Gordon sat silent a moment or two. He knew, though she very rarely mentioned it, how heavy was the burden that had been laid upon her, and he was divided between a great pity for her and anger against her father. Then he rose slowly to his feet.
“Miss Waynefleet,” he said, “if I have said anything that hurt you, I’m sorry, but there are times when I must talk. I feel I have to. In the meanwhile I’ll heave those logs up on a skid so that you can slip the chain round them.”
For the next half-hour he exerted himself savagely, and when at last he dropped the handspike, his face was damp with perspiration. He smiled grimly when Laura, who had hauled one or two of the logs away, came back tapping the plodding oxen.
“Now,” he said, “I’m going in to see your father. Custer happened to tell me he was feeling low again, and it’s going to afford me a good deal of pleasure to prescribe for him.”
He swung off his wide hat, and, when he turned away, Laura wondered with a few misgivings what had brought the little snap into his eyes. Three or four minutes later he entered the house, where Waynefleet lay beside the stove with a cigar in his hand.
“I ran across Custer at the settlement, and I came along to see how you were keeping,” said Gordon.
Waynefleet held out a cigar-box. “Make yourself comfortable,” he answered hospitably. “We’ll have dinner a little earlier than usual.”
The sight of the label on the box came near rousing Gordon to an outbreak of indignation. “I’m not going to stay,” he declared. “It seems to me Miss Waynefleet has about enough to do already.”

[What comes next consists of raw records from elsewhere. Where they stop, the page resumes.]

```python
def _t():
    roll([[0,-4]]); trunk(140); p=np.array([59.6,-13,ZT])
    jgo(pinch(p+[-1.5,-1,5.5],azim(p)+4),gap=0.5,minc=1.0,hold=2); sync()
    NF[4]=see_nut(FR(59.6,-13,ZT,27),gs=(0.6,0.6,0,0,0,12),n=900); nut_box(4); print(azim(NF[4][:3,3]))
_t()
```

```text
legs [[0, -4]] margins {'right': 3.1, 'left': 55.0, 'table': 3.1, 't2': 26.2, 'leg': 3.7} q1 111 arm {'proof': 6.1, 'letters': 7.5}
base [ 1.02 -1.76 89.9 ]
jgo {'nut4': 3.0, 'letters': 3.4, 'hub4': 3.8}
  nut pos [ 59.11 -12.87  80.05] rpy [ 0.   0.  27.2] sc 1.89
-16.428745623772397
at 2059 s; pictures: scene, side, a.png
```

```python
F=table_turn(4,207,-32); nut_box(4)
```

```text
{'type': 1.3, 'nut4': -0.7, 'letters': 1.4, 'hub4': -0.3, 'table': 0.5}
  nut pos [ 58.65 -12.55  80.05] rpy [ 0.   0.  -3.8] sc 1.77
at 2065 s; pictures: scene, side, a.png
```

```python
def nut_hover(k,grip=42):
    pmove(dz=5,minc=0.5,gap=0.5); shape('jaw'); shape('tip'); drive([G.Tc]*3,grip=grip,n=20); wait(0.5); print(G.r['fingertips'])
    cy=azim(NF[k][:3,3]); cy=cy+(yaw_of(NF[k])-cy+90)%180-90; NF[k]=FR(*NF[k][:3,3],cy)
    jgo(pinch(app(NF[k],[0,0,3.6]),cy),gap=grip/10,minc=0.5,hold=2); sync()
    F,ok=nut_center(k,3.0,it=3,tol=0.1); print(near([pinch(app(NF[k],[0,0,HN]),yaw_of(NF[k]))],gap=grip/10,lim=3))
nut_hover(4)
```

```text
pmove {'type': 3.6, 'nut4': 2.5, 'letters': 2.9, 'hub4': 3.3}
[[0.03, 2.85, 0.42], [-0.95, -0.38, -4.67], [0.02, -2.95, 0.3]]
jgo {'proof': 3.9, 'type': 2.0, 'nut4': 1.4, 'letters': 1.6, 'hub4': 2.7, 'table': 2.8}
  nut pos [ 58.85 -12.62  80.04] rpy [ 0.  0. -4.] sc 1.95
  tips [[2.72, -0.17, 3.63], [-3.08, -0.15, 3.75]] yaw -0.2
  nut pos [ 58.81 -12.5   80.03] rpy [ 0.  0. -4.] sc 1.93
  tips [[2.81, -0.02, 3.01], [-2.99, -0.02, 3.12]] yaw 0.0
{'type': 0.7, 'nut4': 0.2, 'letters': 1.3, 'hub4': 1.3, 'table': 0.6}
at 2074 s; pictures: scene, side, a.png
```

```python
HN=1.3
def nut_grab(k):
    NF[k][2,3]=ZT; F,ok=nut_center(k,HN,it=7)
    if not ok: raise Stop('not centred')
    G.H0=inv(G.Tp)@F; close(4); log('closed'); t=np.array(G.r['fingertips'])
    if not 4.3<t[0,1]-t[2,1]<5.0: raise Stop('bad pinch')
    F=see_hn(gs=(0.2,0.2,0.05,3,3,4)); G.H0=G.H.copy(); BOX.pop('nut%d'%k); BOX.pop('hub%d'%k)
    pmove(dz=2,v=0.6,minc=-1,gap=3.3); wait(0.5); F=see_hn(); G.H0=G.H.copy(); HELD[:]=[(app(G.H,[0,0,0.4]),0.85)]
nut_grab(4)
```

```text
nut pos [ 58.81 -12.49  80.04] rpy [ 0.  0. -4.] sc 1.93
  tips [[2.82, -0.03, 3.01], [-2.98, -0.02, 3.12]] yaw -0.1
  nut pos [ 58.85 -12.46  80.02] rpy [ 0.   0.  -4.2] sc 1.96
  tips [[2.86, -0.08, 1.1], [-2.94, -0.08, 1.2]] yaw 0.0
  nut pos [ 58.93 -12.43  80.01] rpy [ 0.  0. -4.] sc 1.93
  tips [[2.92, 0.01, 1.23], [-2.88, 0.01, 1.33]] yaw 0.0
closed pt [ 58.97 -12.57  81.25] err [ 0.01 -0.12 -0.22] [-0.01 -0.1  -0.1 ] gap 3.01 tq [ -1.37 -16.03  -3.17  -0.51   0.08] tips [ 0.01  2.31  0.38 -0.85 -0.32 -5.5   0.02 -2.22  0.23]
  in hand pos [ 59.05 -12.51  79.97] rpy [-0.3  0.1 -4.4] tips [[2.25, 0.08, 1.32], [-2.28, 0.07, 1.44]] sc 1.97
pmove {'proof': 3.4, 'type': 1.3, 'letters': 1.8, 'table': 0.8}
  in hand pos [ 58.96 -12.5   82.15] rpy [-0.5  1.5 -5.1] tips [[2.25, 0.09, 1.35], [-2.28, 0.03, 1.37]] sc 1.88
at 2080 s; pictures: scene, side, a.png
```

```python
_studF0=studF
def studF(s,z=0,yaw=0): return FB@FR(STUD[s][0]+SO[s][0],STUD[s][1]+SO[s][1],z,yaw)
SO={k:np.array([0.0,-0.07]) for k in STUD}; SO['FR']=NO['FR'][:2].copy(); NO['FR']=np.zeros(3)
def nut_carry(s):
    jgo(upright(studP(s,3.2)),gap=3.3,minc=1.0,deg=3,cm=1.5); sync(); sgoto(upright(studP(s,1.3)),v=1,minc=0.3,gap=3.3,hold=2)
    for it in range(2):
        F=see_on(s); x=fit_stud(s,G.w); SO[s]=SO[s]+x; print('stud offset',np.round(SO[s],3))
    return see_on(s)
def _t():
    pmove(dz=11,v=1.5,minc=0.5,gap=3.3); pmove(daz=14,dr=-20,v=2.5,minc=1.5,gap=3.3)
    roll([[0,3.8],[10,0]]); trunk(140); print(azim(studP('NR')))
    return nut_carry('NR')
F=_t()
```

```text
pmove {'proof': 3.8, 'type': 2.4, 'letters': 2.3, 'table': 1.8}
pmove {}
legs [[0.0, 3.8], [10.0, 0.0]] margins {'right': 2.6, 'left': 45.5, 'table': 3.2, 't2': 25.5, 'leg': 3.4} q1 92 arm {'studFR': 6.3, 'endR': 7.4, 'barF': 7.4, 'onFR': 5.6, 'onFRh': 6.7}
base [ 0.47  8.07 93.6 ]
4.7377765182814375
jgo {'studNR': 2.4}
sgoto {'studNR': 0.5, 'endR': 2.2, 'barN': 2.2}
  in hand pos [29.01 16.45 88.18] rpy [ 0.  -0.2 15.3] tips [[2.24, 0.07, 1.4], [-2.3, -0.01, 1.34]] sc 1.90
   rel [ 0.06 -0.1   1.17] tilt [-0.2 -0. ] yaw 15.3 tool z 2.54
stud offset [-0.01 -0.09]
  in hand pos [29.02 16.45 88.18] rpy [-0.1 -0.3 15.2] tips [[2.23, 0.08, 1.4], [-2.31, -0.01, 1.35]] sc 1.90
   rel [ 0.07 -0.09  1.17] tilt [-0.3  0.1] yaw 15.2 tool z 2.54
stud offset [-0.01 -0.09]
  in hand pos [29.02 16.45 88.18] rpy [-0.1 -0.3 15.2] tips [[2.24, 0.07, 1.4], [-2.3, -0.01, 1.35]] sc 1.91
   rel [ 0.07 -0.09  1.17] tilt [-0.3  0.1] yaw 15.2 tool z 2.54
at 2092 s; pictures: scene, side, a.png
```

He saw Waynefleet raise his eyebrows, and he added: 94 “I guess it’s not worth while troubling to point out that it’s not my affair. Now, if you’ll get ahead with your symptoms.”
Waynefleet looked hard at him for a moment. The older man was not accustomed to being addressed in that brusque fashion, and it jarred upon him, but, as a matter of fact, he was not feeling well, and, as he not infrequently pointed out, he had discovered that one had to put up with many unpleasant things in that barbarous country. He described his symptoms feelingly, and was rather indignant when Gordon expressed neither astonishment nor sympathy.